State visit to Britain by Saudi leader fails to sway critics

London’s weapons deals worth £4.6bn since the war on Yemen launched three years ago

The first overseas tour undertaken by Saudi crown prince Mohammed bin Salman was intended as a “charm offensive” but has sparked controversy in the two capitals he visited and deepened divisions within the Middle East.

In Cairo he met Egyptian president Abdel Fattah al-Sisi, an ally who has jailed opponents, stripped every vestige of democracy from Egypt's post-Arab Spring politics and is running for re-election in a virtually uncontested poll at the end of this month.

The crown prince was the first Saudi royal to call on Coptic Pope Tawadros II. While the pope welcomed the prince and praised the reforms he has made in Saudi Arabia, the location of the encounter, St Mark's Cathedral, took place at the site of an Islamic State bombing that killed 25 Coptic Christians in December 2016.

Wahhabi ideology

Egypt’s 10 per cent Christian minority is under constant threat and frequent attack from Muslim fundamentalist Salafis and Islamic State affiliates who have embraced anti-Christian tenets of Saudi Arabia’s deeply conservative Wahhabi ideology promulgated by Saudi missionaries across the Muslim world.
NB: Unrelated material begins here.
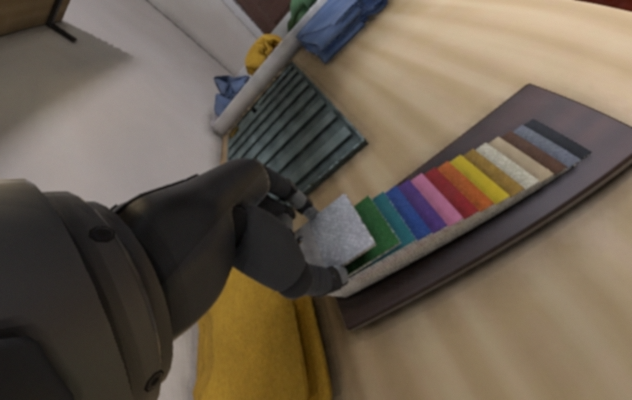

While meeting Egyptian newspaper editors, the prince spoke of a regional "triangle of evil" consisting of Iran, Turkey and radical groups such as al-Qaeda, Islamic State, also known as Isis, and the Muslim Brotherhood.

While Sunni Saudis have long regarded Shia Iran a rival in the region and the Muslim world, the inclusion of Sunni Turkey in this “triangle” was meant to restructure regional relations by isolating Iran and Turkey as well as boosting campaigns against radicals.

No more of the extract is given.